Europe : je t’aime, moi non plus
À l’approche des élections européennes, Hocine Rahli, diplômé de Sciences Po et agrégé de philosophie, nous livre une réflexion sur l’Union européenne et son avenir, convoquant Jürgen Habermas et Régis Debray.
« Unis dans la diversité », telle est la devise de l’Union européenne. Un bel idéal, à n’en pas douter ! Mais en sommes-nous seulement dignes ? Serons-nous à la hauteur de l’histoire, lors des toutes prochaines élections ? « L’Europe, stop ou encore ? », disent certains ; « Progressisme contre populisme », disent d’autres. Comment comprendre l’ambivalence des sentiments suscités par notre Union, qui ne laisse décidément personne indifférent ? Deux options s’offrent à vous – selon que vous soyez optimiste ou pessimiste sur l’avenir de l’Europe. Selon que la raison ou les passions l’emportent sur notre destin.

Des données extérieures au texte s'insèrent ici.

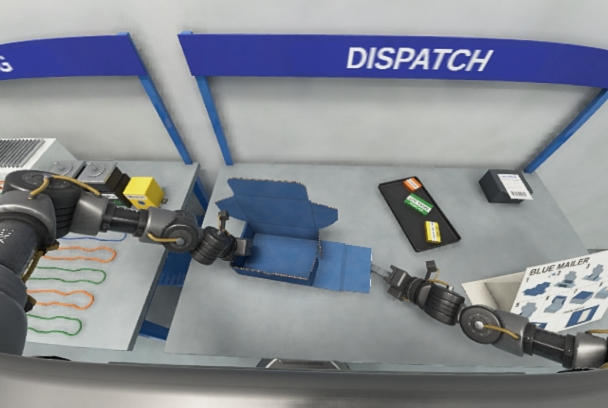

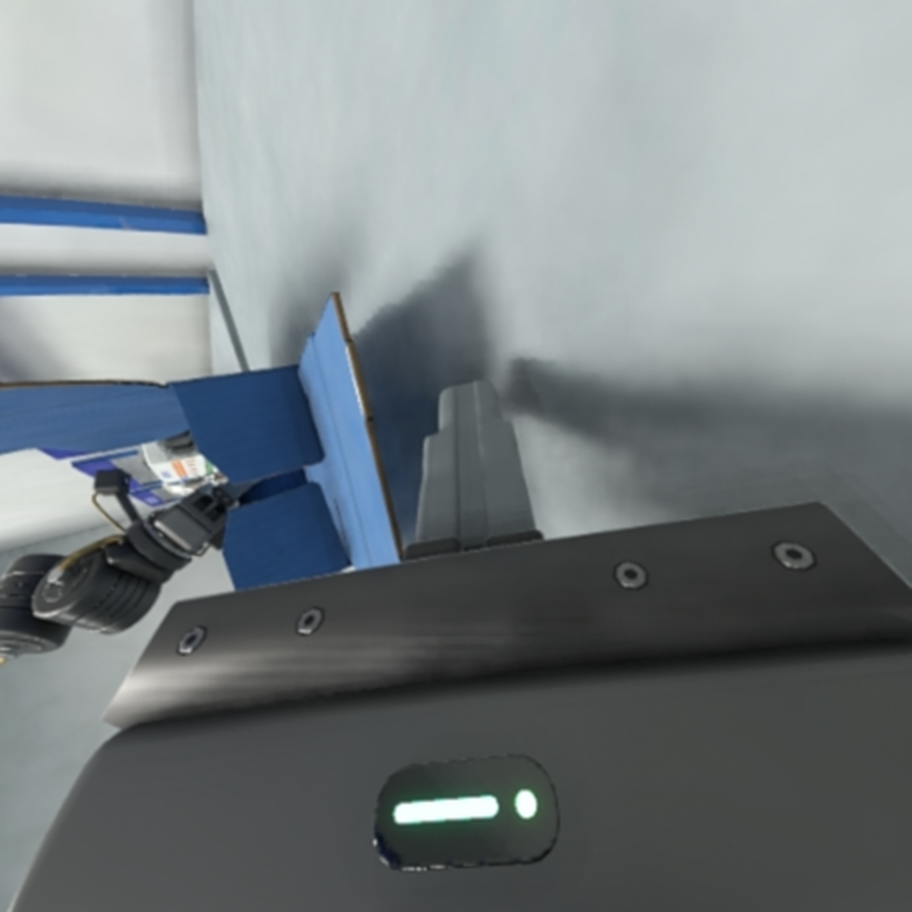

Ou bien l’on pense le citoyen européen avant tout par sa capacité de réflexion, par son goût du dialogue. Les Grecs, pères de nos démocraties, n’avaient précisément qu’un mot pour dire à la fois discours et raison : le logos. Pour que nous, Européens, donnions le meilleur de nous-mêmes, pour que nous prenions de grandes décisions à l’échelle du continent, en vue de l’intérêt de tous, au-delà des particularismes nationaux, il suffirait d’une chose : que nous usions de notre raison. Cet art du jugement, singulièrement humain, s’éprouve dans et grâce au discours ; dans et grâce à la délibération ; et développe des affects nécessaires au ciment démocratique : la solidarité, la fraternité. Cet art, Jürgen Habermas l’appelle « agir communicationnel ». « Nous, qui sommes des êtres faillibles, n'avons en effet d'autre voie possible, pour nous assurer de ce qui est vrai, que celle d'une discussion à la fois rationnelle et ouverte sur l'avenir. » C’est à ce prix que l’on peut donner corps à un « patriotisme constitutionnel », nous dit le philosophe allemand, lequel se départira tout à fait des identités nationales. Habermas – qui dialogua avec Emmanuel Macron en 2017 – s’oppose fermement à une Europe qui assumerait telles ou telles racines : « notre tâche est moins de nous réassurer de nos origines communes dans l’Europe médiévale que de développer une nouvelle conscience politique européenne qui correspondrait au rôle que l’Europe jouera au XXIe siècle ».
Ou bien, l’on accepte de s’inspirer du passé, et l’on pense que ce qui fait l’histoire, ce n’est pas la raison, mais « la foule sentimentale, à laquelle les philosophes tournent le dos », comme le déplore Régis Debray. À ses yeux l'Union Européenne, « ectoplasme sans vertèbres ni principe suprasensible », est mort-née – Paul Valéry écrivant dès 1945 : « L’Europe est finie ». L’envie d’Europe pallie cahin-caha l’effondrement des grandes idéologies qui galvanisèrent le XXe siècle, mais ne fait battre aucun cœur, si ce n’est ceux des technocrates de Bruxelles. L'affaire du politique, a fortiori au niveau européen, c'est de faire d'un tas un tout, d’individus une société ; c'est d'« empêcher un espace de solidarité de voler en éclats ». Seul le sacré peut remplir cette fonction : or, l’Europe est tout sauf sacrée, selon Debray. Il donne pour preuve cet exemple savoureux : « L'euro est un billet de Monopoly, sans date, sans lieu ni devise, illustration fantomatique d'un no man's land incorporel. Le dollar incarne une mémoire et un territoire, avec une géographie, une généalogie (les Pères fondateurs) et une métaphysique (in God We trust). »
Que vous misiez plutôt sur la raison ou plutôt sur les passions pour raviver les âmes européennes, force est d’admettre que le Vieux continent va mal. « Qui est vraiment prêt à tirer les leçons de la crise bancaire ? (...) Qui est prêt à se battre pour cela ? » s’écrie Habermas ; tandis que Debray constate que l’Europe, « délestée de son aura, celle des fins dernières, (…) réduite à ses astreintes budgétaires, ne fait plus soupirer mais grincer. Les chiffres ont pris les commandes, le Livre des comptes devient le Livre Saint, et l’expert-comptable, un haut dignitaire. » Oui, notre Europe est en train de sortir de l’histoire, évincée par les deux grandes civilisations qu’incarnent les Etats-Unis et la Chine. Gageons que les élections clarifient le débat, non seulement politique, mais aussi, et peut-être avant tout, philosophique ! Un débat éminemment européen, et décisif pour demain.